Chapitre 104 : Pardonné
Avec son caractère, il lâchera jamais personne qui se dénigre, mais… c'est Ye Anyao, son Bai Yueguang ! Il déteste abandonner.
Ye Enran l'a compris, l'a regardé et a dit : « T'inquiète pas. Je suis trop crevée aujourd'hui. Je veux d'abord retourner dormir. »
Ces mots lui ont aussi permis de détourner l'attention, Huo Changze a hoché la tête sans vigueur ni vitalité, a baissé la tête et est sorti.
En regardant son dos, Ye Enran était en transe. Elle était clairement sa femme légitime. Résultat, il est arrivé quelque chose à sa Maîtresse. Elle devait s'occuper de ses émotions. Est-ce un mariage et une famille normaux ?
En plus, les preuves de Ye Anyao sont concluantes. Il n'est pas en colère, mais il ressent de la pitié. Qu'en est-il des gens qui ont été blessés par elle ? Le méritent-ils ?
Il faisait déjà nuit et le vent était mordant. Plusieurs personnes ont mis leurs vêtements. David et Huo Changze marchaient devant. Ye Enron suivait lentement. Derrière elle se trouvaient Huo Sijie et Luo Chengyi. Les deux discutaient.
Quand Luo Chengyi a regardé Ye Enron, il a voulu venir l'accompagner, mais Huo Sijie lui a coupé la parole et l'a involontairement restreint.
Plusieurs personnes se sont finalement séparées. Quand Ye Enran était sur le point de monter dans le bus, Luo Chengyi l'a attrapée : « J'ai quelque chose à te dire. »
« Qu'est-ce qu'il y a ? »
Leur conversation a attiré l'attention des trois autres personnes, en particulier Huo Changze, qui a regardé plusieurs fois avec un froncement de sourcils.

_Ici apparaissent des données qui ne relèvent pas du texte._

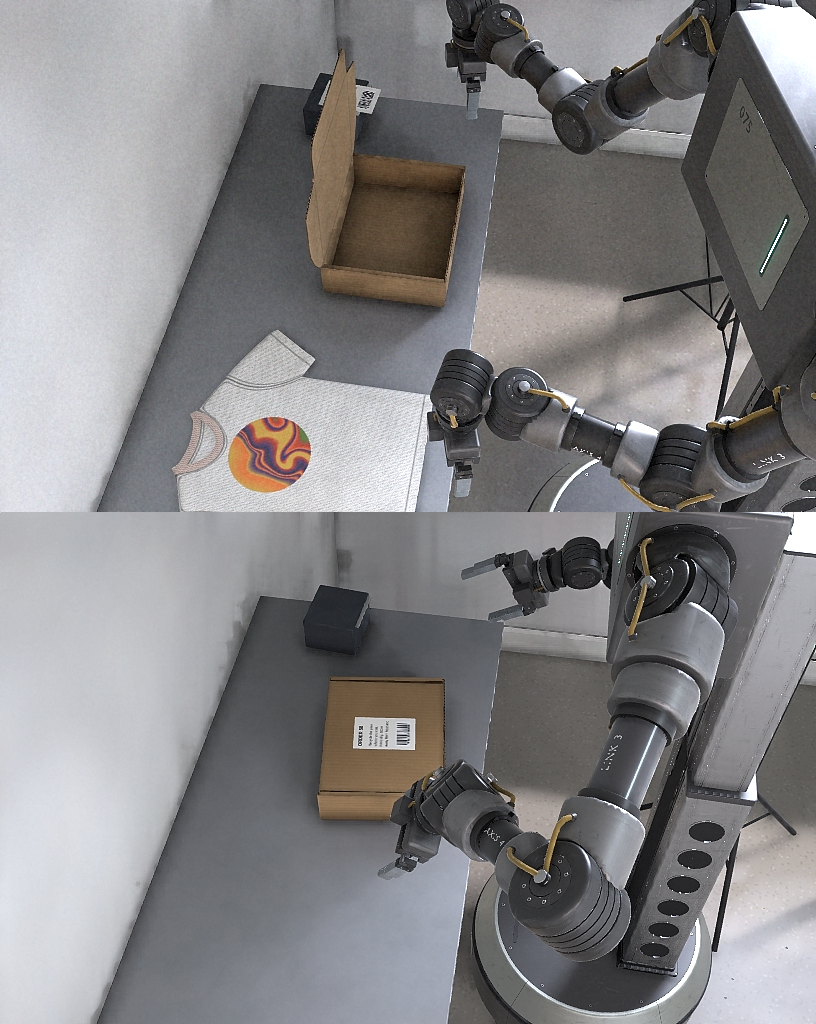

« Laisse tomber, on en parlera plus tard. » Luo Chengyi l'a lâchée : « Il fait trop froid maintenant. Retourne d'abord. »
Ye Enran n'a pas très bien compris ce qu'il voulait dire, mais elle était trop paresseuse pour deviner maintenant et a légèrement hoché la tête : « Eh bien, tu devrais rentrer tôt. »
Une Mercedes-Benz est entrée dans le groupe de voitures, et il y avait trois personnes dans la voiture, chacune étant d'une humeur différente. Huo Sijie s'est assise dans le siège du passager avant et Luo Chengyi a envoyé WeChat. Je ne sais pas ce qu'elle a envoyé, et sa bouche s'est fendue de rire.
Dans la rangée arrière, Ye Enron et Huo Changze se sont regardés. Ye Enran a regardé par la fenêtre et réfléchissait à quelque chose.
Maintenant que le fantôme de Ye Anyao a été démasqué, il est impossible de lui pardonner si facilement. Elle devra certainement payer le prix, mais je ne sais pas ce que Huo Changze pensera.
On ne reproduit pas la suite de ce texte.